Bagus? Kafka mengernyitkan dahi saat ia mendengar ucapan Naya, namun kembali ia tak gubris hal itu.
' Ayo pulang, aku mau kerumah temenku.' ucap Kafka. Naya mengangguk dan mereka berdua kini menyepakati untuk kembali ke tujuan masing-masing.

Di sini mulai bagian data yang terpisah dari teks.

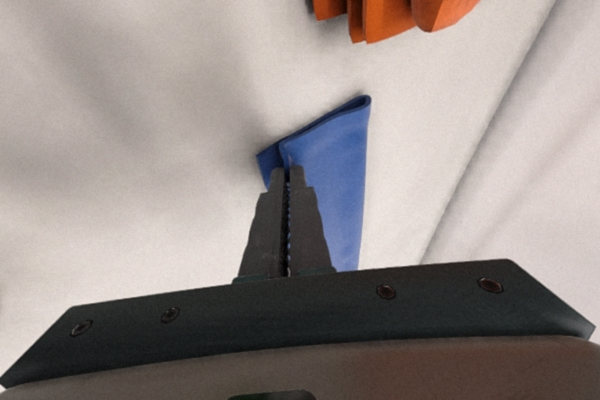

Setelah mengantar Naya, Kafka merasakan ada hal aneh. Entah di dirinya, atau malah di diri Naya. Naya yang dengan mudah dan cepatnya seperti memperlihatkan kesan nyaman kepada Kafka, walau Kafka tak masalah akan hal itu. Tapi Kafka? Kafka hanya tak suka jika di pembahasan mereka bertanya atau bahkan membawa Dira. Kafka ya Kafka, Dira ya Dira. Pun memang mereka tak ada apa-apa. Hanya sebatas teman, dekat. Kafka tak memungkiri jika ia nyaman dengan Dira, namun untuk saat ini, mungkin rasa yang diberikan Dira dan ia berikan kepada Dira sedang terhalangan oleh tembok besar Tuhan. Kafka pun tak bisa memaksakan hal itu, begitu juga dengan Dira. Yang jelas, kini Kafka ingin nyaman dengan dirinya sendiri, berlaku juga pada Dira, ataupun Naya.
Naya?
Ya, Kafka tahu. Naya masih menyimpan rasa untuk Kafka saat setelah pertemuan pertama mereka.